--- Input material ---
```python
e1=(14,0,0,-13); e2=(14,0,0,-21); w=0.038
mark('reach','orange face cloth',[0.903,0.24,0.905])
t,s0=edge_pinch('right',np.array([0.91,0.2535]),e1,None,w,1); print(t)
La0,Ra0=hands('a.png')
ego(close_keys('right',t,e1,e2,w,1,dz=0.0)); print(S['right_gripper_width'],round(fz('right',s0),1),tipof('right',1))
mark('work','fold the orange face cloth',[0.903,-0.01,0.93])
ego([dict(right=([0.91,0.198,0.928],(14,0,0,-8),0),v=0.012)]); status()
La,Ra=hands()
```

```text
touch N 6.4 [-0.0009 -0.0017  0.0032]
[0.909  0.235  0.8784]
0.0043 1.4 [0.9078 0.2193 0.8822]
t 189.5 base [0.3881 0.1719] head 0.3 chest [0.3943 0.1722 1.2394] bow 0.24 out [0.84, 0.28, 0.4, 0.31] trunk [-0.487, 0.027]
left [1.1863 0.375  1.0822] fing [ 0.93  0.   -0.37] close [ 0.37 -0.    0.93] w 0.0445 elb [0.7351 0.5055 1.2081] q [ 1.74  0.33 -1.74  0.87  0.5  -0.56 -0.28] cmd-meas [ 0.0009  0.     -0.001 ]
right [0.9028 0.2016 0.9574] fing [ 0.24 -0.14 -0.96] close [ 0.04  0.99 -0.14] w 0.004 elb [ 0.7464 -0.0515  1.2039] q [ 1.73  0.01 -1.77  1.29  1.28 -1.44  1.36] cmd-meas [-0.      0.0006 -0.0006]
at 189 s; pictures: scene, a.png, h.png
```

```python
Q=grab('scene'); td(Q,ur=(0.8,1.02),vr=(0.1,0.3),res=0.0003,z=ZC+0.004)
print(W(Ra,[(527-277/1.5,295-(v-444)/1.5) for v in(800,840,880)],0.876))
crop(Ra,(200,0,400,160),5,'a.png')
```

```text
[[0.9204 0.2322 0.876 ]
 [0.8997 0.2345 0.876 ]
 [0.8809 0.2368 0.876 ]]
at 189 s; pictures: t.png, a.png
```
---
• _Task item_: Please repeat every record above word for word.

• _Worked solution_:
```python
e1=(14,0,0,-13); e2=(14,0,0,-21); w=0.038
mark('reach','orange face cloth',[0.903,0.24,0.905])
t,s0=edge_pinch('right',np.array([0.91,0.2535]),e1,None,w,1); print(t)
La0,Ra0=hands('a.png')
ego(close_keys('right',t,e1,e2,w,1,dz=0.0)); print(S['right_gripper_width'],round(fz('right',s0),1),tipof('right',1))
mark('work','fold the orange face cloth',[0.903,-0.01,0.93])
ego([dict(right=([0.91,0.198,0.928],(14,0,0,-8),0),v=0.012)]); status()
La,Ra=hands()
```

```text
touch N 6.4 [-0.0009 -0.0017  0.0032]
[0.909  0.235  0.8784]
0.0043 1.4 [0.9078 0.2193 0.8822]
t 189.5 base [0.3881 0.1719] head 0.3 chest [0.3943 0.1722 1.2394] bow 0.24 out [0.84, 0.28, 0.4, 0.31] trunk [-0.487, 0.027]
left [1.1863 0.375  1.0822] fing [ 0.93  0.   -0.37] close [ 0.37 -0.    0.93] w 0.0445 elb [0.7351 0.5055 1.2081] q [ 1.74  0.33 -1.74  0.87  0.5  -0.56 -0.28] cmd-meas [ 0.0009  0.     -0.001 ]
right [0.9028 0.2016 0.9574] fing [ 0.24 -0.14 -0.96] close [ 0.04  0.99 -0.14] w 0.004 elb [ 0.7464 -0.0515  1.2039] q [ 1.73  0.01 -1.77  1.29  1.28 -1.44  1.36] cmd-meas [-0.      0.0006 -0.0006]
at 189 s; pictures: scene, a.png, h.png
```

```python
Q=grab('scene'); td(Q,ur=(0.8,1.02),vr=(0.1,0.3),res=0.0003,z=ZC+0.004)
print(W(Ra,[(527-277/1.5,295-(v-444)/1.5) for v in(800,840,880)],0.876))
crop(Ra,(200,0,400,160),5,'a.png')
```

```text
[[0.9204 0.2322 0.876 ]
 [0.8997 0.2345 0.876 ]
 [0.8809 0.2368 0.876 ]]
at 189 s; pictures: t.png, a.png
```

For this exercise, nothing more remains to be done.